Published Web Location

http://trainorlab.ucdavis.edu/publications.html
No data is associated with this publication.
Abstract

© 2014 Elsevier Ltd. Vasopressin signaling has important effects on the regulation of social behaviors and stress responses, and is considered a promising pathway to target for new therapeutics of stress-induced psychiatric disorders. Although there is evidence for sex differences in the behavioral effects of arginine vasopressin (AVP), few data have directly compared the effects of stress on endogenous AVP signaling in males and females. We used California mice (. Peromyscus californicus) to study the short and long term effects of social defeat stress on AVP immunoreactive cells in the paraventricular nucleus (PVN) and the posteromedial bed nucleus of the stria terminalis (BNSTmp). Acute exposure to defeat increased AVP/c-fos cells in the PVN and SON of both males and females. In contrast, there were sex differences in the long term effects of defeat. Males but not females exposed to defeat had less avp mRNA in the PVN, and in two experiments defeat reduced the number of AVP positive cells in the caudal PVN of males but not females. Interestingly, during relatively benign social encounters with a target mouse, there was a rapid decrease in AVP percent staining (including cell bodies and fibers) in the PVN of males but not females.
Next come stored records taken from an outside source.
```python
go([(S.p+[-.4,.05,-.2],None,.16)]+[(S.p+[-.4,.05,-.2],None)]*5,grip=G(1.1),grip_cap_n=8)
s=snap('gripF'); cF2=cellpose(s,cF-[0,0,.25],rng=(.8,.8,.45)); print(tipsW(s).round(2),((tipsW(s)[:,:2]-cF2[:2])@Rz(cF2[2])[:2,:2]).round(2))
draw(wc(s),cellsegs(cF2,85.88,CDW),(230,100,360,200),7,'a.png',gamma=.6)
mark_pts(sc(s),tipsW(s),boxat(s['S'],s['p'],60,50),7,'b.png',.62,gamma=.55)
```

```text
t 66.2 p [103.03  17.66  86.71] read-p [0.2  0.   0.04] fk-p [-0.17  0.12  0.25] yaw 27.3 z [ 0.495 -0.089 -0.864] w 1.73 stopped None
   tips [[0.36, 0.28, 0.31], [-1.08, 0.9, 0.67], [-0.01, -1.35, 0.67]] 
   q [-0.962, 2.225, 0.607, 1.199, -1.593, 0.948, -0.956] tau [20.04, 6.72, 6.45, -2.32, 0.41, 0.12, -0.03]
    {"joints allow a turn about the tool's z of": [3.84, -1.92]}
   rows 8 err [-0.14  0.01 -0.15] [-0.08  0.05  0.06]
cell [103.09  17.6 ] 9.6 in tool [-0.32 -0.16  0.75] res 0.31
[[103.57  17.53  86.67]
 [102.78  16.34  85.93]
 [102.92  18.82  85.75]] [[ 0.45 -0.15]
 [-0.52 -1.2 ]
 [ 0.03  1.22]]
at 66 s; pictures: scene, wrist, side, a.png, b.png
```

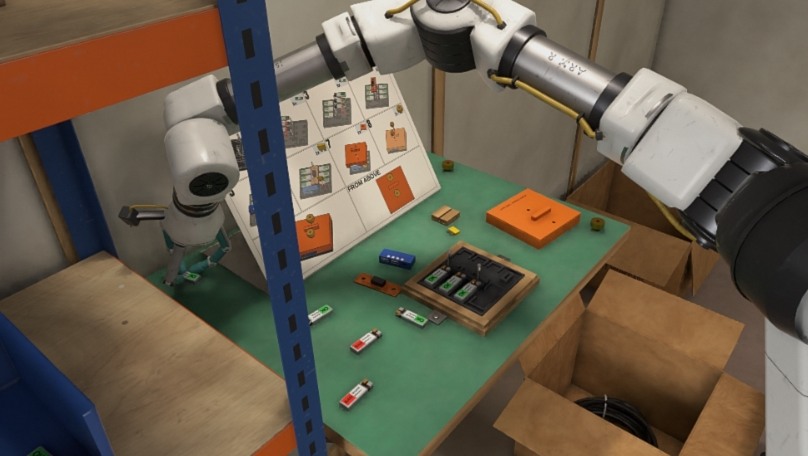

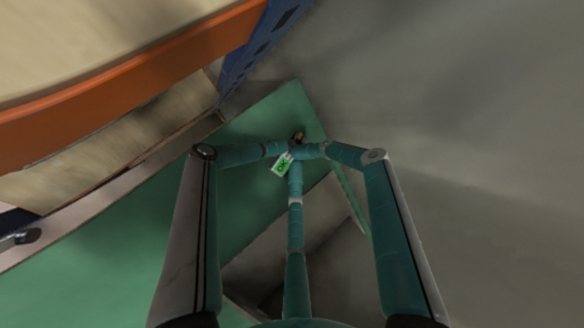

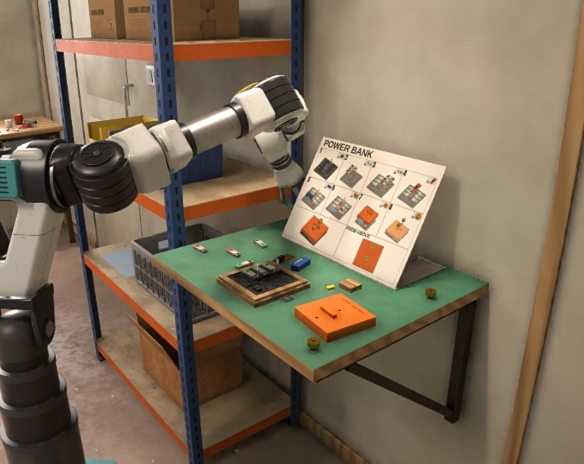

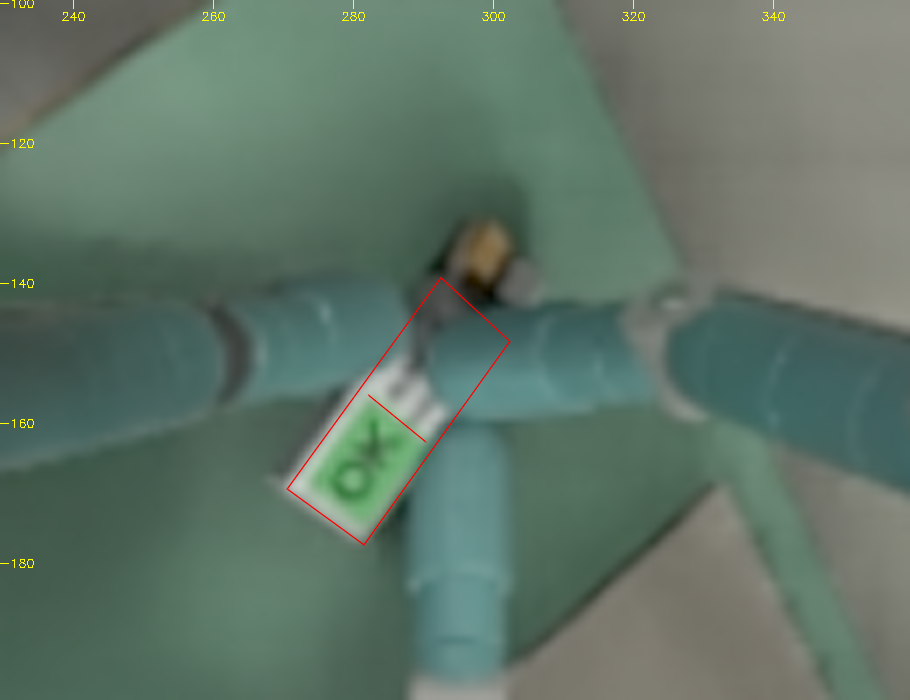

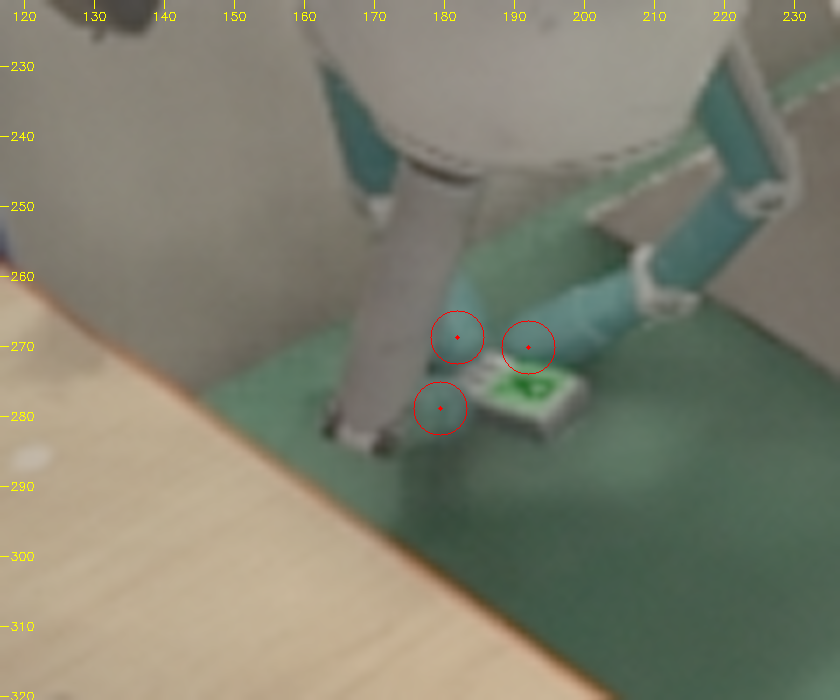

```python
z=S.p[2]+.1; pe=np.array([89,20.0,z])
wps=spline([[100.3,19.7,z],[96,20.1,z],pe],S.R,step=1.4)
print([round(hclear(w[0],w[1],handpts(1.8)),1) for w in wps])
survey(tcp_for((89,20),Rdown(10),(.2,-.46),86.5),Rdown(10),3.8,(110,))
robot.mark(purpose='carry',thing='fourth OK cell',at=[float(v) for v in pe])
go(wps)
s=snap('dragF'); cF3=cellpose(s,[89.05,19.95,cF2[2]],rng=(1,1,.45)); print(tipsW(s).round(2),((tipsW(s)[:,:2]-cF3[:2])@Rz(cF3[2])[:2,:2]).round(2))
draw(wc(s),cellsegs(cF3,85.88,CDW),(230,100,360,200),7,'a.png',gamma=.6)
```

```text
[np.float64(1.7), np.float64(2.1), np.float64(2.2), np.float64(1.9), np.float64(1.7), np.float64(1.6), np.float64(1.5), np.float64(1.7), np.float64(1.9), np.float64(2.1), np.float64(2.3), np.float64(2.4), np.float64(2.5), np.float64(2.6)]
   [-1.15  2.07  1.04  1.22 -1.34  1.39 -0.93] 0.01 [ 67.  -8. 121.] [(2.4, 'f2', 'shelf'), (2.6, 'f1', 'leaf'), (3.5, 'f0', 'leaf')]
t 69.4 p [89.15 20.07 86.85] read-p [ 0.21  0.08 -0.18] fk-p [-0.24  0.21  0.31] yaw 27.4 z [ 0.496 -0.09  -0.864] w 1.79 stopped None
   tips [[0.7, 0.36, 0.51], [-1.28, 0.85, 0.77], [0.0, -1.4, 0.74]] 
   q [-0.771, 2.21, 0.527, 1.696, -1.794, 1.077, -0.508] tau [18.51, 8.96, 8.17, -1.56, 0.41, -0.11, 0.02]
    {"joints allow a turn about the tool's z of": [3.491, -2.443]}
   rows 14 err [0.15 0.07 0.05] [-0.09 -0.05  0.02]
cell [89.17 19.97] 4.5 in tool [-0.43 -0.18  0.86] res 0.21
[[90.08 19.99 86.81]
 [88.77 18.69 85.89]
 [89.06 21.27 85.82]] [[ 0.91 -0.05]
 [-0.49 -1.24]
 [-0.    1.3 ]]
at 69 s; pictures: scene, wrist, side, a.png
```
Defeat reduced AVP percent staining in males, but did not block the socially induced decrease in percent staining. When mice were tested in resident-intruder tests, males exposed to defeat were no less aggressive than control males whereas aggression was abolished in females. However, bouts of aggression were positively correlated with the number of AVP neurons in the BNSTmp of control males but not stressed males, suggesting that different mechanisms mediate aggression in control and stressed males. These data show that while acute AVP responses to defeat are similar in males and females, the long term effects of defeat on AVP are stronger in males.